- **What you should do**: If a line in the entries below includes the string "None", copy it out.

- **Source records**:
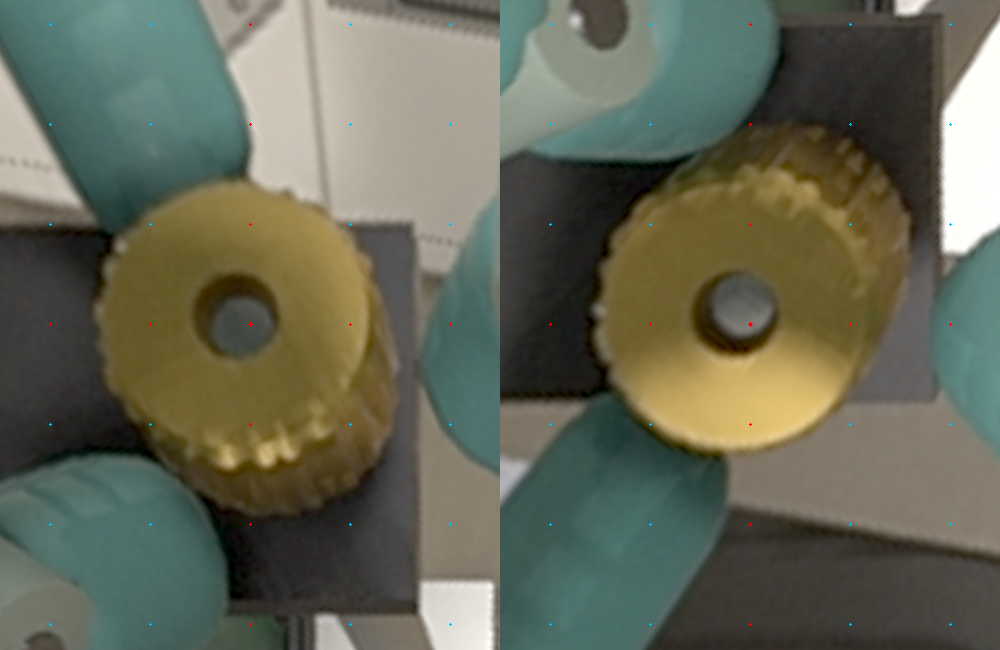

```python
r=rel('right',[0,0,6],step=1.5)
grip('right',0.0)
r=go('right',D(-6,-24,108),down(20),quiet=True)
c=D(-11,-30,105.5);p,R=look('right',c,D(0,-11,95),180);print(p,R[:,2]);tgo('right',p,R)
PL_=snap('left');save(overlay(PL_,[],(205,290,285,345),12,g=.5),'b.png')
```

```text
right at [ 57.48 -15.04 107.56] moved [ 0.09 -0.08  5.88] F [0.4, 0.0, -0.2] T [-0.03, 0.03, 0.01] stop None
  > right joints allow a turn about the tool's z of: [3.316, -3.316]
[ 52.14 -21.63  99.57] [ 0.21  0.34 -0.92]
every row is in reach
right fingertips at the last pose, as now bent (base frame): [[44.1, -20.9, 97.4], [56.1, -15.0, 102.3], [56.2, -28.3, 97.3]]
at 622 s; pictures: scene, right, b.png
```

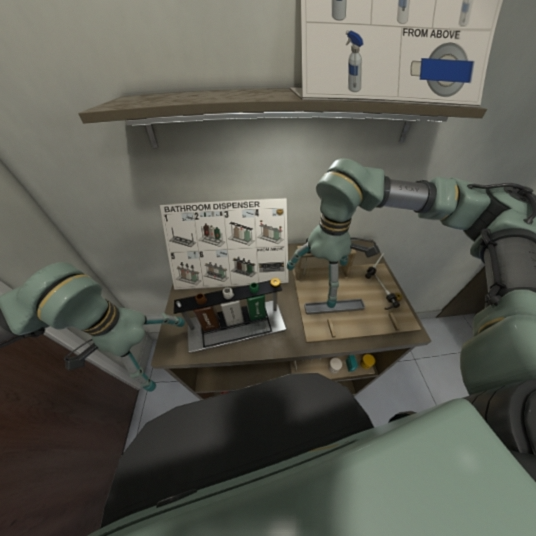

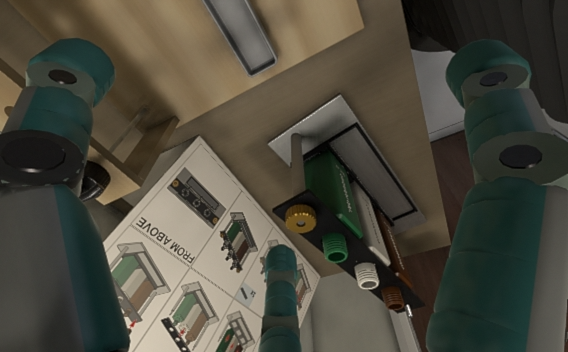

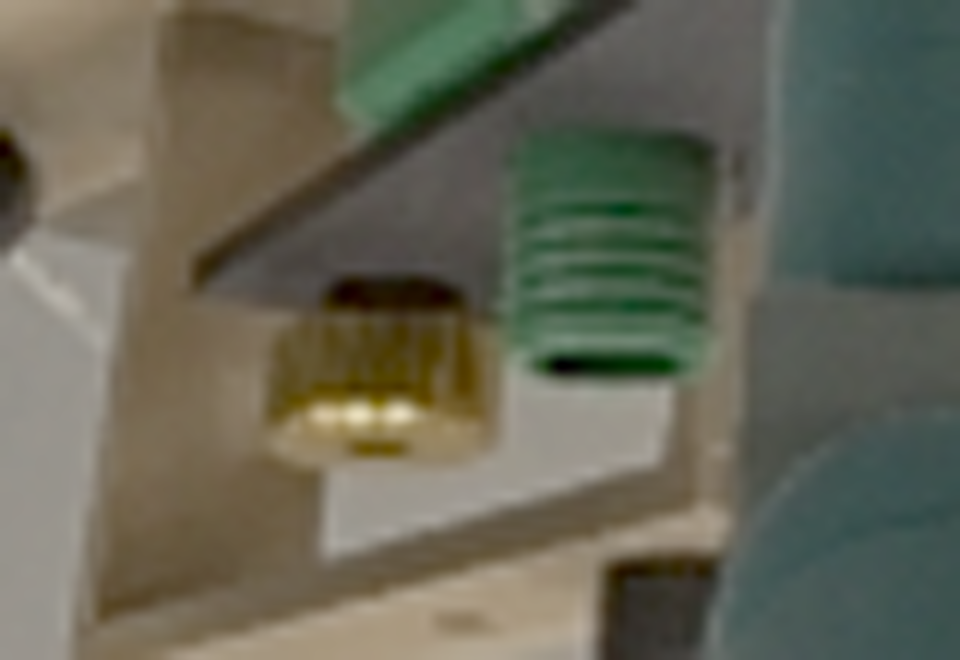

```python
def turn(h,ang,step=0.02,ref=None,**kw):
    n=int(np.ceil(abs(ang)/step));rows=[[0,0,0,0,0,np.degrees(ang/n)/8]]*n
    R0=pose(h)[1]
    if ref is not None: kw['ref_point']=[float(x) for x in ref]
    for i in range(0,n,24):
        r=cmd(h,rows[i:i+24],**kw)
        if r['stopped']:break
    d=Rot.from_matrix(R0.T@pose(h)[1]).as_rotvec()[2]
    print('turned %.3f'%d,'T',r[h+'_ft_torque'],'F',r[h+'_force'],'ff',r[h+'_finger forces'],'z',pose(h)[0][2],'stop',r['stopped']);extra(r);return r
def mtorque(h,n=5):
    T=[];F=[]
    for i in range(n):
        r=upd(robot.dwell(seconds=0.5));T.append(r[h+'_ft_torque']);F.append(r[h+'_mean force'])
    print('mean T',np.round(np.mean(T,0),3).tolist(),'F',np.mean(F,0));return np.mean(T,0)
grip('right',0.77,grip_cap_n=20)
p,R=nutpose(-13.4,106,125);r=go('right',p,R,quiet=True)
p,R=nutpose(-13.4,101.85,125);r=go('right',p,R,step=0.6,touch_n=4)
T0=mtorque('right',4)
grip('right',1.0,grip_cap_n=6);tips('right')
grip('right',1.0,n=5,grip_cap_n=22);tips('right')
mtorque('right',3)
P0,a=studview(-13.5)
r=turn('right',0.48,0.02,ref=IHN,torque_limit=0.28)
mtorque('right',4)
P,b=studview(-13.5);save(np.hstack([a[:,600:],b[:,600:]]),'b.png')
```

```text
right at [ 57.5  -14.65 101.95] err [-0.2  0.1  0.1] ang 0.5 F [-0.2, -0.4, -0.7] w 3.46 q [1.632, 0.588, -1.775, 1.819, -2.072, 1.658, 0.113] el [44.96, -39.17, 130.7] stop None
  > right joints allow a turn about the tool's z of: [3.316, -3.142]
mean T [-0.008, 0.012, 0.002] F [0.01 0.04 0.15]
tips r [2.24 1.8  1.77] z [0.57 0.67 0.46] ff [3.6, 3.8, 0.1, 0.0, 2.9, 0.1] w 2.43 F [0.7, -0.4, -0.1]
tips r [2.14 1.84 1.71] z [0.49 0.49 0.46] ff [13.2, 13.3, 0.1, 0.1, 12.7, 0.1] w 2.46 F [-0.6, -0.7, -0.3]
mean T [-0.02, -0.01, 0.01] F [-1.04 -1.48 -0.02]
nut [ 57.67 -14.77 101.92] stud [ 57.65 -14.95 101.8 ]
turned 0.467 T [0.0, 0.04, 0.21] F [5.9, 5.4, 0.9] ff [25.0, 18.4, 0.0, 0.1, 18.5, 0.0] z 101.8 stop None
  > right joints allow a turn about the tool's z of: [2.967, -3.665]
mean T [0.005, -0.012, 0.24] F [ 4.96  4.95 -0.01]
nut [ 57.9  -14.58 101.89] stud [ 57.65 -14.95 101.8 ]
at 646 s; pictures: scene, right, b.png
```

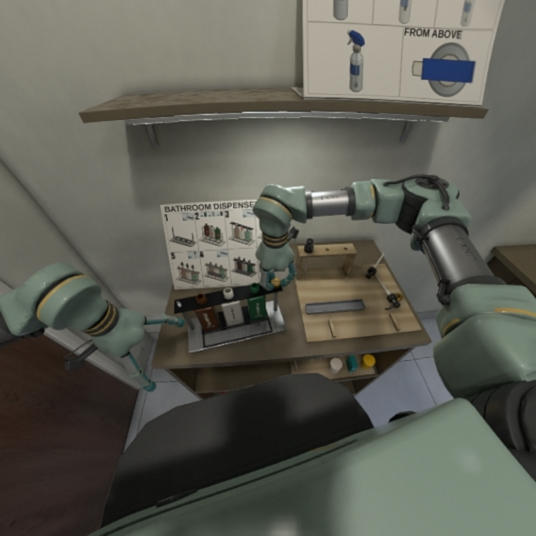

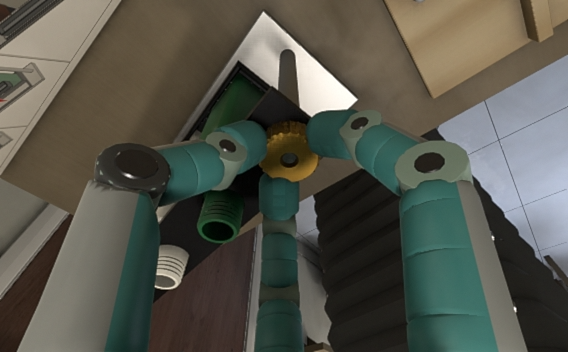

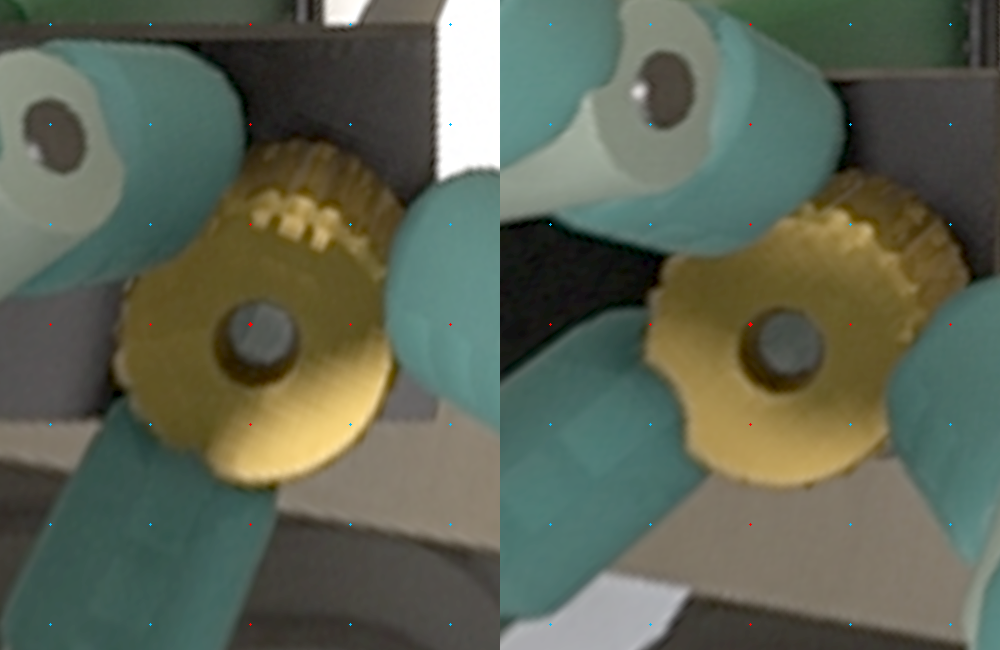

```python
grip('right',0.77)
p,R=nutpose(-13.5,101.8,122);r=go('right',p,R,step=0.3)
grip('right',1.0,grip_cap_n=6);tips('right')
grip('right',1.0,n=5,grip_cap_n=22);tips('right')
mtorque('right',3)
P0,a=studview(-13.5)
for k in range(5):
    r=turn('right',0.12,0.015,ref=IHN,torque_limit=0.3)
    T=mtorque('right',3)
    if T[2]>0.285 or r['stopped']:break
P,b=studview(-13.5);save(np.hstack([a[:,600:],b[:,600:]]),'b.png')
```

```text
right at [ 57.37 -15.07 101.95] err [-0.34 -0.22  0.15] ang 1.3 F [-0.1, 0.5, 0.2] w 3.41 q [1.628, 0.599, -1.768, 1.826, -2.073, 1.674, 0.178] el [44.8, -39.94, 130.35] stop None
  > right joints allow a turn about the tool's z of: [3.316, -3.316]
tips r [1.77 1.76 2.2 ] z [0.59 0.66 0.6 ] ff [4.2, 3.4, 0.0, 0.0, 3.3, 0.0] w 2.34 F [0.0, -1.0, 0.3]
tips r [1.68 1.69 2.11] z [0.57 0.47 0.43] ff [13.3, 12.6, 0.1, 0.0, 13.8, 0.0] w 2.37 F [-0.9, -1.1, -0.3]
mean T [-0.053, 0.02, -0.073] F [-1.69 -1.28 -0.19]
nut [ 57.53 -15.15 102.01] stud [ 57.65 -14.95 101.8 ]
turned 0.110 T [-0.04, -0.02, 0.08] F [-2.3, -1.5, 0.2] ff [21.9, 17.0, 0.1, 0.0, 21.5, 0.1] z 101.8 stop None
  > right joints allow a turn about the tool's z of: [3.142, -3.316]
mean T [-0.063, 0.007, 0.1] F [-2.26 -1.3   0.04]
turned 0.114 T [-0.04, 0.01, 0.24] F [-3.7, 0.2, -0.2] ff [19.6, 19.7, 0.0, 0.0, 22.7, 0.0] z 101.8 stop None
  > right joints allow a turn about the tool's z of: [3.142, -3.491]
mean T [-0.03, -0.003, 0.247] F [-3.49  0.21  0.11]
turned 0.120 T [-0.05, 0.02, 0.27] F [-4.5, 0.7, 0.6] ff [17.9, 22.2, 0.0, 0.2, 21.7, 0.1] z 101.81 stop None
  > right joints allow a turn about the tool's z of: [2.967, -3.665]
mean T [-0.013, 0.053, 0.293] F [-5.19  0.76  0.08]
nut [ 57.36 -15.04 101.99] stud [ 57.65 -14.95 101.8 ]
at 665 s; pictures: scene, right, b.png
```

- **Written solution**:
right at [ 57.48 -15.04 107.56] moved [ 0.09 -0.08  5.88] F [0.4, 0.0, -0.2] T [-0.03, 0.03, 0.01] stop None
def turn(h,ang,step=0.02,ref=None,**kw):
    if ref is not None: kw['ref_point']=[float(x) for x in ref]
right at [ 57.5  -14.65 101.95] err [-0.2  0.1  0.1] ang 0.5 F [-0.2, -0.4, -0.7] w 3.46 q [1.632, 0.588, -1.775, 1.819, -2.072, 1.658, 0.113] el [44.96, -39.17, 130.7] stop None
turned 0.467 T [0.0, 0.04, 0.21] F [5.9, 5.4, 0.9] ff [25.0, 18.4, 0.0, 0.1, 18.5, 0.0] z 101.8 stop None
right at [ 57.37 -15.07 101.95] err [-0.34 -0.22  0.15] ang 1.3 F [-0.1, 0.5, 0.2] w 3.41 q [1.628, 0.599, -1.768, 1.826, -2.073, 1.674, 0.178] el [44.8, -39.94, 130.35] stop None
turned 0.110 T [-0.04, -0.02, 0.08] F [-2.3, -1.5, 0.2] ff [21.9, 17.0, 0.1, 0.0, 21.5, 0.1] z 101.8 stop None
turned 0.114 T [-0.04, 0.01, 0.24] F [-3.7, 0.2, -0.2] ff [19.6, 19.7, 0.0, 0.0, 22.7, 0.0] z 101.8 stop None
turned 0.120 T [-0.05, 0.02, 0.27] F [-4.5, 0.7, 0.6] ff [17.9, 22.2, 0.0, 0.2, 21.7, 0.1] z 101.81 stop None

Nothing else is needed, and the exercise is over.